Teamarbeit - der große Mythos

12.09.2002

Bernd Riedel, Abteilungsleiter im IT-Vertrieb eines Münchner Großanwenders, arbeitet sowohl mit „Einzelkämpfern“ als auch mit „Teamerprobten“ seiner 20-köpfigen Mannschaft an bis zu 60 Projekten. „Die heutigen Anforderungen an die IT führen dazu, immer mehr Teams haben zu müssen.“ Seine Gruppe ist in die Bereiche IT-Strategien, -Architekturen und Daten-Management für Marketing & Vertrieb unterteilt. Riedel: „Fünf bis sieben Spezialisten sind ideal. Doch viele Projektleiter nehmen lieber noch zwei, drei Experten mehr dazu.“

Größere Teams müssten nochmals aufgeteilt werden, sonst „sitzen die Mitarbeiter nur noch jeden fünften Tag am Arbeitsplatz, weil sie sich ständig abstimmen müssen“. Am effizientesten sei es aber, wenn jeder die Aufgaben allein bearbeiten kann. Ein weiterer Schwachpunkt von Teamarbeit seien unklare Zuständigkeiten, die zu verdeckten Konflikten führten: „Jeder denkt, der andere bearbeitet das Problem, und dann stellen die Mitarbeiter kurz vor Projektschluss fest, dass nichts funktioniert“, konstatiert Riedel. Damit alle Mitarbeiter klare Aufgabenstellungen bekommen und jeweils auch die Zuständigkeit der anderen kennen, stellt das Unternehmen Projekthandbücher ins Intranet. Dennoch bedarf die Teamarbeit der ständigen Kommunikation.

„Wir müssen viel Energie in Gespräche investieren“, berichtet Stefan Körner, Global Team Leader eines 20-köpfigen internationalen Teams bei IBM, Böblingen. Trotzdem glaubt man beim Stuttgarter Konzern, mit Teams am ehesten Forschungsaufträge abarbeiten zu können: So entwickeln hunderte IBM-Mitarbeiter innerhalb kleiner Projektgruppen in weltweiten Niederlassungen. „Die Entwickler, Vertriebsleute oder sonstigen Experten sind immer in Teams eingebunden.
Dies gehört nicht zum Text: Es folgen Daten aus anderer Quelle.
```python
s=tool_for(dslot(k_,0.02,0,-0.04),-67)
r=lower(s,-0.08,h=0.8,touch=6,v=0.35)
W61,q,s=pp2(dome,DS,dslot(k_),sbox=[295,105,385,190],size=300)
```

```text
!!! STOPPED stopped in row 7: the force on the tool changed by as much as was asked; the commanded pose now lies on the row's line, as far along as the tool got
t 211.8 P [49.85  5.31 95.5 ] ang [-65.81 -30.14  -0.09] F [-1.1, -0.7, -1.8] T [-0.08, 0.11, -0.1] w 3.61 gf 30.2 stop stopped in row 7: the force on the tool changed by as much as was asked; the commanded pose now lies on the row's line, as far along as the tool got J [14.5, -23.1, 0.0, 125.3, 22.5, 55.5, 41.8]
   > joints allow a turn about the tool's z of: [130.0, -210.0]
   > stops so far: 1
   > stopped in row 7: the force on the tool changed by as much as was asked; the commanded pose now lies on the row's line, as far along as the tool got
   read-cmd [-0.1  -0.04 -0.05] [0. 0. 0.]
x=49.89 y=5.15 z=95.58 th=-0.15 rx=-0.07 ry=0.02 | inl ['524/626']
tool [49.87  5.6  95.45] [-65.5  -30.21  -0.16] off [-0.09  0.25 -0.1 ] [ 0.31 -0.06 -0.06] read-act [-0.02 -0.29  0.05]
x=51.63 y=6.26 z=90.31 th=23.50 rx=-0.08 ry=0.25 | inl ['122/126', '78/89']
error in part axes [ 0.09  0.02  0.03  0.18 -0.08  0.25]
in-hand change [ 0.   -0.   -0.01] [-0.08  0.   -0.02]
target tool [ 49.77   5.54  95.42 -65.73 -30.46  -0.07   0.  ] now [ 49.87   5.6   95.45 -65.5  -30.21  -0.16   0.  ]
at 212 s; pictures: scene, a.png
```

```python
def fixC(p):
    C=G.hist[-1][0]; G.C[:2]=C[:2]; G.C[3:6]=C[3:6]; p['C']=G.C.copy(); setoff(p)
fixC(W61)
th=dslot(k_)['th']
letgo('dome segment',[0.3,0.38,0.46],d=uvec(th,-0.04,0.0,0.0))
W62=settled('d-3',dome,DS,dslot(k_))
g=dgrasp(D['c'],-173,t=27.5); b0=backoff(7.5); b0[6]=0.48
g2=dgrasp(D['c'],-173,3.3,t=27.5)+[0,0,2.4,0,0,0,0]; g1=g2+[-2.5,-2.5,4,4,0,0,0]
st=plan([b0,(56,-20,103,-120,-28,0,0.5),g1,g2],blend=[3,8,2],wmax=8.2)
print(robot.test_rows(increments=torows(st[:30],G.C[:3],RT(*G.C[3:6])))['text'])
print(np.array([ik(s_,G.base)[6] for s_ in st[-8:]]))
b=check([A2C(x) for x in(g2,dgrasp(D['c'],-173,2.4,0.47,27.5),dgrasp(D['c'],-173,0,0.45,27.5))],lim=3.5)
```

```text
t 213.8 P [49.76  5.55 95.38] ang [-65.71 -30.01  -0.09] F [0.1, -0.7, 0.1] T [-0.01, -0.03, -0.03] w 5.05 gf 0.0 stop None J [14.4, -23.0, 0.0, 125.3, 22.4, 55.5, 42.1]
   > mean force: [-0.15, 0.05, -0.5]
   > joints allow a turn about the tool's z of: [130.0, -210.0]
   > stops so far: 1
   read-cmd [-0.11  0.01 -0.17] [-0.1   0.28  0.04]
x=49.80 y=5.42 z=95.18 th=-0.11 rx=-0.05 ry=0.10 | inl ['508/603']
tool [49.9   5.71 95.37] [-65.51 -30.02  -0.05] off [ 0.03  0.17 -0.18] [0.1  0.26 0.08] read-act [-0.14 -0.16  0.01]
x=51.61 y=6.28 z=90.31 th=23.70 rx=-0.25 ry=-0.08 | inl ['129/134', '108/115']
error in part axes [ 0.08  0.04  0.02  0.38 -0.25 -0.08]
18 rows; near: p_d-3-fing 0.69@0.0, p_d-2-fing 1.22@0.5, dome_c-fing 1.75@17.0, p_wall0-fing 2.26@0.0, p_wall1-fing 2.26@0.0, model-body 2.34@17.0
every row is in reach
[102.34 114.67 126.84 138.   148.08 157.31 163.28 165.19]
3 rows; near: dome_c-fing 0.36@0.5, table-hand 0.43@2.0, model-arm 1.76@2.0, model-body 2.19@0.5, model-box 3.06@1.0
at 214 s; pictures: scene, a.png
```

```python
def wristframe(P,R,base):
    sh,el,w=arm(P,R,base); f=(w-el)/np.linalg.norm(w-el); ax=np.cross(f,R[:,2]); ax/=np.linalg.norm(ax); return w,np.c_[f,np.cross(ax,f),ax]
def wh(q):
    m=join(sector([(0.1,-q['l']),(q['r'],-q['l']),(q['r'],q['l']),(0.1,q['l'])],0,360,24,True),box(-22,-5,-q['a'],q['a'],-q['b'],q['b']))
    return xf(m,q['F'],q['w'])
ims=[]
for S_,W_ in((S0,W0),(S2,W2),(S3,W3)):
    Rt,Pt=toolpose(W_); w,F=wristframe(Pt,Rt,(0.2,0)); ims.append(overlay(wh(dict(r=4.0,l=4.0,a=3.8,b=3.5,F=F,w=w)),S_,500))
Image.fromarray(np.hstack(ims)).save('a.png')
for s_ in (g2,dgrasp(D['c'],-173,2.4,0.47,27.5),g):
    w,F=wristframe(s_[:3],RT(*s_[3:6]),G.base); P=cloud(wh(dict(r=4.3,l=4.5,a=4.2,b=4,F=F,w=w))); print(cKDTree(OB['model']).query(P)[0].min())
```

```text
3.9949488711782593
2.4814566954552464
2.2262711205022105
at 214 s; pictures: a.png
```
Der reine Einzelkämpfer ist ausgestorben“, meint Walter Hospach, Abteilungsleiter im IBM-Personalbereich.

Diese Bedingungslosigkeit will Mario Zaleski, Geschäftsführer der Wiesbadener Case Consult (CC) GmbH, nicht gelten lassen: „Natürlich muss man Teamarbeit wieder splitten, wenn es durch die Struktur der Aufgaben und Ziele erforderlich wird.“ Vor allem in der Tool-Entwicklung erreiche der Einzelne mehr als das Team. Es gebe auch viele „Bremser und Blender“, die sich nicht ins Team einbrächten.

In einer Umfrage des Beratungs-Netzwerkes Team-Company geben deutsche Manager freimütig zu, dass die Resultate von Leistungsstarken erzielt würden, der Rest seien Trittbrettfahrer. Gut bewährt habe sich Teamarbeit lediglich in der Anfangsphase, die allerdings nur den Bruchteil eines Projektes ausmache. Hier denken die Mitarbeiter seiner Ansicht nach noch visionär, es geht noch nicht um konsequentes Handeln. „Mit zunehmendem Projektverlauf entsteht ein Drei-zu-Eins-Verhältnis: 75 Prozent der Aufgaben werden von 25 Prozent der Mitarbeiter erbracht“, so Zaleski.

„In vielen Firmen trauen sich Mitarbeiter nicht einmal mehr, ihre Kollegen in fachlichen Dingen zu befragen, aus Angst, es könnte als Schwäche ausgelegt werden“, kritisiert Rüdiger Haupt, selbständiger Berater für IT-Projekte in Karlsruhe-Durlach, das inzwischen schlechte Klima in vielen IT-Teams. Der Diplomphysiker hat während seiner 37-jährigen Tätigkeit in der DV-Branche Einblicke in die verschiedensten IT-Abteilungen Deutschlands bekommen. Früher habe eine rege Kommunikation zwischen allen Mitgliedern und dem Teamchef stattgefunden. In den vergangenen zehn Jahren sei die Qualität der Teams jedoch deutlich gesunken.